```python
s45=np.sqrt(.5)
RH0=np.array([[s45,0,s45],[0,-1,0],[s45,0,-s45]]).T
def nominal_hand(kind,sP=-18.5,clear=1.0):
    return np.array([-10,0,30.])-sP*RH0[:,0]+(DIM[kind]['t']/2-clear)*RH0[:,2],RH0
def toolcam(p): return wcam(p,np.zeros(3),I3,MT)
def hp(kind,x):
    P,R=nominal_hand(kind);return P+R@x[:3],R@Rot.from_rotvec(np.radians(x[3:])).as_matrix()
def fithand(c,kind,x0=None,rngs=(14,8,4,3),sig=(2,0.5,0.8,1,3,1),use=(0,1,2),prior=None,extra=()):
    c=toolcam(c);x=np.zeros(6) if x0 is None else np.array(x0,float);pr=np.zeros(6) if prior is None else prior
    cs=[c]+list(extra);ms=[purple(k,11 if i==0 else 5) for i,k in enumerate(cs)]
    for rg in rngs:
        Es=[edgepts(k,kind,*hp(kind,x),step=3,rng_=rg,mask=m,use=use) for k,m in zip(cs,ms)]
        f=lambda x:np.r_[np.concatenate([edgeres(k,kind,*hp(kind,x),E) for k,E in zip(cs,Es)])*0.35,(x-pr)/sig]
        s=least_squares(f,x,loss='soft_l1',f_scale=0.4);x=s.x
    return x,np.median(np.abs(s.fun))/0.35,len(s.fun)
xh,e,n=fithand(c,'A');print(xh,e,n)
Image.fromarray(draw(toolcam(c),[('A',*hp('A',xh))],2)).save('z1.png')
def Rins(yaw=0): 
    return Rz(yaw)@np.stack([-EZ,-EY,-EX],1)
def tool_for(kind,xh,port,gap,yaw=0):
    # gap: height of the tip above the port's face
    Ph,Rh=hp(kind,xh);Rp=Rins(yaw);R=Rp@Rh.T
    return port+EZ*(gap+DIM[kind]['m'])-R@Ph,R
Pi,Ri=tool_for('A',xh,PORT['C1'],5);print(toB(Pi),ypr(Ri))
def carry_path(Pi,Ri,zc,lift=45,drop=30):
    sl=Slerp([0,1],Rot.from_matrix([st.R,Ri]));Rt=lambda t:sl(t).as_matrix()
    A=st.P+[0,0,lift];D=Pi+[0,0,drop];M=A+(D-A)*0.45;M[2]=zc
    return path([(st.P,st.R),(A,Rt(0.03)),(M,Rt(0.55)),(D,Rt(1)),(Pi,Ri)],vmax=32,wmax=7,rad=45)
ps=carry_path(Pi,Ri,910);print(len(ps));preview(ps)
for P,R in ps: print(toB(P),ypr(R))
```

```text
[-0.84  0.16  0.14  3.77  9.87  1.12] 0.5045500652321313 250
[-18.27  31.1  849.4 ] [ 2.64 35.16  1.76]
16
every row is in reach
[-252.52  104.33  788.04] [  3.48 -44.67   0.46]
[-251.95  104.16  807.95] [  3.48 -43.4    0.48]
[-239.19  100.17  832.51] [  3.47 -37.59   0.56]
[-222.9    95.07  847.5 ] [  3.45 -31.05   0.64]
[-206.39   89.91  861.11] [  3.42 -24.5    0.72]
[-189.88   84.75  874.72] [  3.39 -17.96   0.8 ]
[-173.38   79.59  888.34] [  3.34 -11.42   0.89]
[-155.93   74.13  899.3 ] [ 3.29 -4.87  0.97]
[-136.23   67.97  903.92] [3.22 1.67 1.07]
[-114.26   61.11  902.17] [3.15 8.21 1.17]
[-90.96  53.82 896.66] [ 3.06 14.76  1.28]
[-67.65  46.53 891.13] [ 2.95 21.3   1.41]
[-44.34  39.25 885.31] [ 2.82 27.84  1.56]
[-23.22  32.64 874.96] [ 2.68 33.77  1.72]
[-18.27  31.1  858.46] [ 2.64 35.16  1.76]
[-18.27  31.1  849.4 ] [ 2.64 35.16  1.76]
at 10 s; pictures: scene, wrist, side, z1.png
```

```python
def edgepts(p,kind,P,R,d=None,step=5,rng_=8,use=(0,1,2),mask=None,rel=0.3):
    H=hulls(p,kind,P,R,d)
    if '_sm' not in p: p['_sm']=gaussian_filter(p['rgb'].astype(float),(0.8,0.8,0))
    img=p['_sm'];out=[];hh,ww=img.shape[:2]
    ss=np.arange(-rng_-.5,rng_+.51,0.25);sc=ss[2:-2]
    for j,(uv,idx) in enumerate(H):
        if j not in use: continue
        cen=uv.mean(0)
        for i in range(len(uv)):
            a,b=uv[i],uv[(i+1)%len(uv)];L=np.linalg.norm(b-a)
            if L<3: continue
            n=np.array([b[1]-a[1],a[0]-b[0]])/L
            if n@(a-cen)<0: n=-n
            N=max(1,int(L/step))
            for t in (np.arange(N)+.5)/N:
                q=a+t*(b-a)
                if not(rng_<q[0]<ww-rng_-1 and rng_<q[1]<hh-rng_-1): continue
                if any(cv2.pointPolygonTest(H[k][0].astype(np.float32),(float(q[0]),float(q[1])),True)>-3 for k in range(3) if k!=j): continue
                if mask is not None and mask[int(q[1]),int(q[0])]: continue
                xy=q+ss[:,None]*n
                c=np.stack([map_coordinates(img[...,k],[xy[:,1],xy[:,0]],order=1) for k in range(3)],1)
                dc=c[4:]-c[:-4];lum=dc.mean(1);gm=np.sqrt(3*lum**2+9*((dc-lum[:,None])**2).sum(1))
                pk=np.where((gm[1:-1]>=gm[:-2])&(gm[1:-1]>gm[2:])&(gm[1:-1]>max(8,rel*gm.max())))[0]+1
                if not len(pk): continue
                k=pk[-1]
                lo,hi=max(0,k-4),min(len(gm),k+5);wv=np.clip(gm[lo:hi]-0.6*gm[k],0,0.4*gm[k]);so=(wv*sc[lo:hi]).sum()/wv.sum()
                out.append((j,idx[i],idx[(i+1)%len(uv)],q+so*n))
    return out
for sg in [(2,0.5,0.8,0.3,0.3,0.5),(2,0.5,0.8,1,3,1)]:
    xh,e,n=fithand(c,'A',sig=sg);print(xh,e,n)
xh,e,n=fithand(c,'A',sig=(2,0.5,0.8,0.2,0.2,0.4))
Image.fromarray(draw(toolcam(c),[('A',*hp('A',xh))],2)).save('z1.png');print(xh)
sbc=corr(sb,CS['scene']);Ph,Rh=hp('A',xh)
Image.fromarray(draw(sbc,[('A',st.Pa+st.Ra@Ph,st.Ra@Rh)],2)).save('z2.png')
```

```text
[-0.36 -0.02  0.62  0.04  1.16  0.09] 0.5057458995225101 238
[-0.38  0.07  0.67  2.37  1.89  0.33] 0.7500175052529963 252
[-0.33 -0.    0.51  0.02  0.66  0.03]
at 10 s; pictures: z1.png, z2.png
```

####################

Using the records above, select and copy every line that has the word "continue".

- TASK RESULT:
        if j not in use: continue
            if L<3: continue
                if not(rng_<q[0]<ww-rng_-1 and rng_<q[1]<hh-rng_-1): continue
                if any(cv2.pointPolygonTest(H[k][0].astype(np.float32),(float(q[0]),float(q[1])),True)>-3 for k in range(3) if k!=j): continue
                if mask is not None and mask[int(q[1]),int(q[0])]: continue
                if not len(pk): continue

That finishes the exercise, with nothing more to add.